Answer:
The interest earned by Sarah would be approximately sh. -1,158,336.50. Note that this is a negative value because Sarah has not earned interest; instead, she has paid sh. 1,158,336.50 more than her initial investment due to the interest on the scheme.
Explanation:
To determine the interest Sarah would earn on her investments, we can use the formula for compound interest:
A = P(1 + r/n)^(nt)
Where:
A = the future value of the investment/loan, including interest
P = the principal amount (the initial investment)

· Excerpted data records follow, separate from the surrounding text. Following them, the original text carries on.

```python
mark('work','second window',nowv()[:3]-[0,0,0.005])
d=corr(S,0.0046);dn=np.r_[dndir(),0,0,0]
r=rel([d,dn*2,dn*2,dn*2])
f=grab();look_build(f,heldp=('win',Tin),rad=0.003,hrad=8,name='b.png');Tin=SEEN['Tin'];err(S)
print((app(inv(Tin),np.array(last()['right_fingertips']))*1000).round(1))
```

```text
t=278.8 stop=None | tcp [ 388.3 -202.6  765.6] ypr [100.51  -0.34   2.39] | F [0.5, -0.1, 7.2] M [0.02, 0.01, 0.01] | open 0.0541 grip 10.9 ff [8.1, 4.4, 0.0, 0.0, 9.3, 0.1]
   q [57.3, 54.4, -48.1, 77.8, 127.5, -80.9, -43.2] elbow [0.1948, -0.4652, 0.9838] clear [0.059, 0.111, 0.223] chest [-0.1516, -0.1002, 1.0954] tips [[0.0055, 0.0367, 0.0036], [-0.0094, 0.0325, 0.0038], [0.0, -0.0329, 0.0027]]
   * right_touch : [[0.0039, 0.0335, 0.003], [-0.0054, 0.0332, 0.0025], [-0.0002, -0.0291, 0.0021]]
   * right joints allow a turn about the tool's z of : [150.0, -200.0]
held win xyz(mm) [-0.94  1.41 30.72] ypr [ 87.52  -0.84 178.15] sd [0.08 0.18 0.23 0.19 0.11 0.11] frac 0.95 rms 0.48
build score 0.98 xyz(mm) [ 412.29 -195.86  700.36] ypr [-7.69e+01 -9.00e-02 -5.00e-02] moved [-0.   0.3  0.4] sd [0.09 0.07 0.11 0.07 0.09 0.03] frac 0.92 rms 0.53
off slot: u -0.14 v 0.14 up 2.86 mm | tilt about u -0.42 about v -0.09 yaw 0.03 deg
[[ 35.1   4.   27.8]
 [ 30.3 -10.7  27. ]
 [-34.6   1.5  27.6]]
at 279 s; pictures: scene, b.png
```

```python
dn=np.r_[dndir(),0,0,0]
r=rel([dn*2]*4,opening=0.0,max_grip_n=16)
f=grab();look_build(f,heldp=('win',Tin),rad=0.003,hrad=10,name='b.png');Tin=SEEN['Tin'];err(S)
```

r = annual interest rate (in decimal form)
n = number of times the interest is compounded per year
t = number of years
In this case, Sarah invests sh. 500,000 at the end of each year for four years, and the interest is compounded semi-annually. So:
P = sh. 500,000 (the amount invested at the end of each year)
r = 13% per year, or 0.13 as a decimal
n = 2 (semi-annual compounding means twice a year)
t = 4 years (the investment is made for four years)
Now, plug these values into the formula:
A = sh. 500,000 * (1 + 0.13/2)^(2*4)
First, calculate the values inside the parentheses:
1 + 0.13/2 = 1.065
Now, calculate the exponent:
2 * 4 = 8
Now, substitute these values back into the formula and calculate:
A = sh. 500,000 * (1.065)^8
A ≈ sh. 500,000 * 1.683327
A ≈ sh. 841,663.50
Now, to find the interest earned, subtract the principal amount (the total amount invested) from the future value:
Interest = A - Total Investment
Interest = sh. 841,663.50 - (sh. 500,000 * 4)
Interest = sh. 841,663.50 - sh. 2,000,000
Interest = sh. -1,158,336.50
The interest earned by Sarah would be approximately sh. -1,158,336.50. Note that this is a negative value because Sarah has not earned interest; instead, she has paid sh. 1,158,336.50 more than her initial investment due to the interest on the scheme.